Abstract

The anticancer drug adriamycin binds iron and these complexes cycle to reduce molecular oxygen (Zweier, J. L. (1984) J. Biol. Chem. 259, 6056-6058). Optical absorption, EPR, and Mössbauer spectroscopic data are correlated with polarographic O2 consumption and chemical Fe2+ extraction measurements in order to characterize each step in this cycle. Fe3+ binds to adriamycin at physiologic pH forming a complex with an optical absorbance maximum at 600 nm.

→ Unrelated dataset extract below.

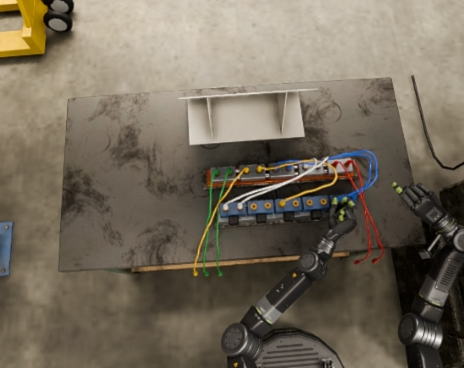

EPR signals at g = 4.2 and g = 2.01, and a doublet Mössbauer spectrum with isomer shift delta = 0.57 mm/s and quadrupole splitting delta EQ = 0.74 mm/s are observed indicating that the Fe3+ bound to adriamycin is high spin S = 5/2. Under anaerobic conditions the absorbance maximum at 600 nm decreases with an exponential decay constant = 0.77 h-1, and the EPR and Mössbauer spectra of Fe3+-adriamycin similarly decrease as the Fe3+ is reduced to EPR silent Fe2+. The Fe2+-adriamycin complex which is formed exhibits a Mössbauer spectrum with delta = 1.18 mm/s and delta EQ = 1.82 mm/s indicative of high spin Fe2+. As the EPR spectra of Fe3+-adriamycin decrease on reduction of the Fe3+ to Fe2+ a signal of the oxidized adriamycin free radical appears at g = 2.004 with line width of 8 G. On exposure to O2 the absorption maximum at 600 nm, the Fe3+ EPR, and the Fe3+ Mössbauer spectra all return. Polarographic measurements demonstrate that O2 is consumed and that H2O2 is formed. Addition of high affinity Fe2+ chelators block O2 consumption indicating that Fe2+ formation is essential for O2 reduction. This cycle of iron-mediated O2 reduction can explain the formation of the reactive reduced oxygen and adriamycin radicals which are thought to mediate the biological activity of adriamycin.